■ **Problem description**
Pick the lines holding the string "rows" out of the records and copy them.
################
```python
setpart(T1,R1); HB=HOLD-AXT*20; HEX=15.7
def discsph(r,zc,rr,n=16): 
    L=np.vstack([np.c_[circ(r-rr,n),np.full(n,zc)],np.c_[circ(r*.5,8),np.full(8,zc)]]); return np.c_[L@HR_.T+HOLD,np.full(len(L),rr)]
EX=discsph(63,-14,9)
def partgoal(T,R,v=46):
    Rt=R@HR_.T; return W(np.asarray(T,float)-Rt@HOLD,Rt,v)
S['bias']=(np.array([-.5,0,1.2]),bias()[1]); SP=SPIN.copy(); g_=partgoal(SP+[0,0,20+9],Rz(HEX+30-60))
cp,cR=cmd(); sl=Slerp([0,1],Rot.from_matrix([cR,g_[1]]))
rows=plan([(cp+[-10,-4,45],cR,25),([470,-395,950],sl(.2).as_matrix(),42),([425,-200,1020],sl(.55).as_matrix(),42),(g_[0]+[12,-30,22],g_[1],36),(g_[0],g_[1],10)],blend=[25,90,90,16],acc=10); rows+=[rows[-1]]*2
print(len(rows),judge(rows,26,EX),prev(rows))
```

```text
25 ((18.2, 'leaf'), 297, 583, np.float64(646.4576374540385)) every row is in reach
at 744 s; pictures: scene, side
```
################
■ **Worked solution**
rows=plan([(cp+[-10,-4,45],cR,25),([470,-395,950],sl(.2).as_matrix(),42),([425,-200,1020],sl(.55).as_matrix(),42),(g_[0]+[12,-30,22],g_[1],36),(g_[0],g_[1],10)],blend=[25,90,90,16],acc=10); rows+=[rows[-1]]*2
print(len(rows),judge(rows,26,EX),prev(rows))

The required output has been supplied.